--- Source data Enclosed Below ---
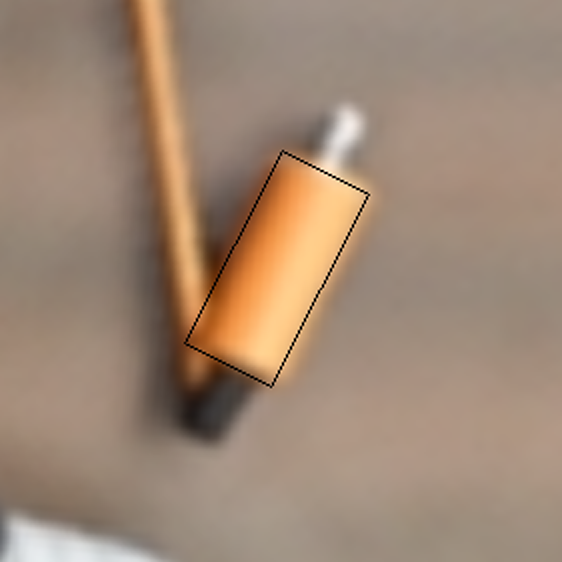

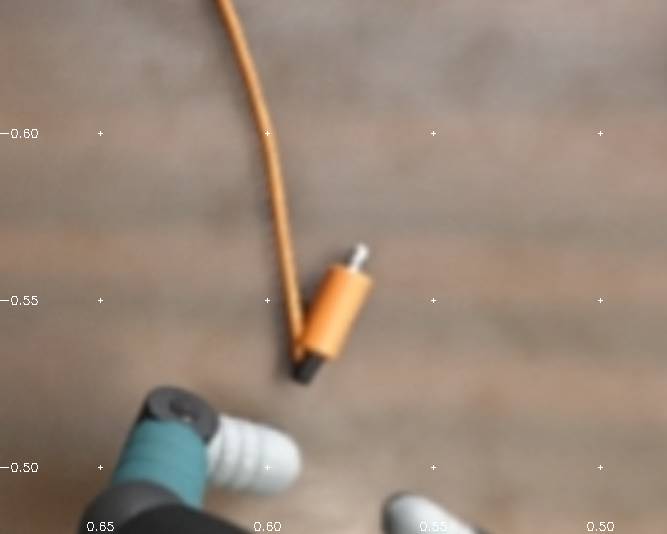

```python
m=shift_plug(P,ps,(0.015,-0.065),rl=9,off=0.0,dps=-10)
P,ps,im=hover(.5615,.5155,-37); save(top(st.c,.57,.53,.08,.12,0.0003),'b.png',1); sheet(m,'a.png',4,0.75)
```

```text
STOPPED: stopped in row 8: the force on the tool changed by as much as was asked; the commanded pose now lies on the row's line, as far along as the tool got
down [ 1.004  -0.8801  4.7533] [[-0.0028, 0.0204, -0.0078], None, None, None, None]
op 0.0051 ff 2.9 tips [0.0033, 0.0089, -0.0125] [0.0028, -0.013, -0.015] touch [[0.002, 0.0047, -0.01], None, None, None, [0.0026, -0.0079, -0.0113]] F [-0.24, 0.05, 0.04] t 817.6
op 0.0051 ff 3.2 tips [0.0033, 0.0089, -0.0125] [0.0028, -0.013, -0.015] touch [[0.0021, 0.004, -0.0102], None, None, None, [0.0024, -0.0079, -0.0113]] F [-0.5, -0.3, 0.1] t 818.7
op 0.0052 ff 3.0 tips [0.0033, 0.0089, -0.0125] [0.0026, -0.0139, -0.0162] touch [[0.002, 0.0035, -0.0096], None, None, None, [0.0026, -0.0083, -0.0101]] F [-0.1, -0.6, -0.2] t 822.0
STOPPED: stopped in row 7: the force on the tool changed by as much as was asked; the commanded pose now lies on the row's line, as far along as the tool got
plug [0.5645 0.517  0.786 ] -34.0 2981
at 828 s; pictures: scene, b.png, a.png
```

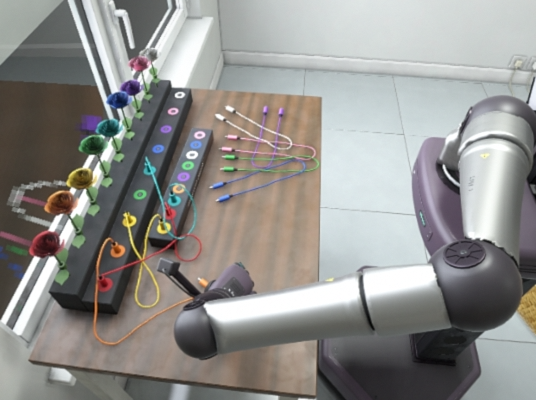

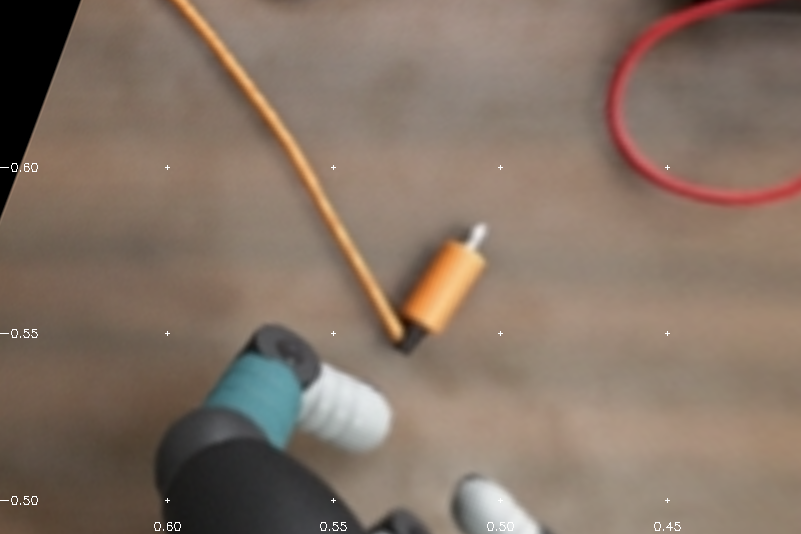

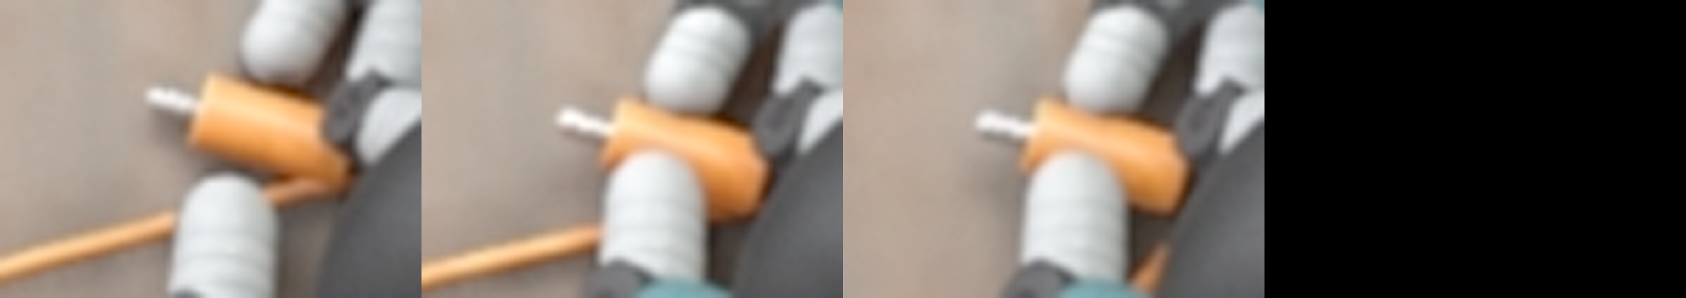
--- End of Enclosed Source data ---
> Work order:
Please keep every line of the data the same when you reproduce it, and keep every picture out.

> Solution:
```python
m=shift_plug(P,ps,(0.015,-0.065),rl=9,off=0.0,dps=-10)
P,ps,im=hover(.5615,.5155,-37); save(top(st.c,.57,.53,.08,.12,0.0003),'b.png',1); sheet(m,'a.png',4,0.75)
```

```text
STOPPED: stopped in row 8: the force on the tool changed by as much as was asked; the commanded pose now lies on the row's line, as far along as the tool got
down [ 1.004  -0.8801  4.7533] [[-0.0028, 0.0204, -0.0078], None, None, None, None]
op 0.0051 ff 2.9 tips [0.0033, 0.0089, -0.0125] [0.0028, -0.013, -0.015] touch [[0.002, 0.0047, -0.01], None, None, None, [0.0026, -0.0079, -0.0113]] F [-0.24, 0.05, 0.04] t 817.6
op 0.0051 ff 3.2 tips [0.0033, 0.0089, -0.0125] [0.0028, -0.013, -0.015] touch [[0.0021, 0.004, -0.0102], None, None, None, [0.0024, -0.0079, -0.0113]] F [-0.5, -0.3, 0.1] t 818.7
op 0.0052 ff 3.0 tips [0.0033, 0.0089, -0.0125] [0.0026, -0.0139, -0.0162] touch [[0.002, 0.0035, -0.0096], None, None, None, [0.0026, -0.0083, -0.0101]] F [-0.1, -0.6, -0.2] t 822.0
STOPPED: stopped in row 7: the force on the tool changed by as much as was asked; the commanded pose now lies on the row's line, as far along as the tool got
plug [0.5645 0.517  0.786 ] -34.0 2981
at 828 s; pictures: scene, b.png, a.png
```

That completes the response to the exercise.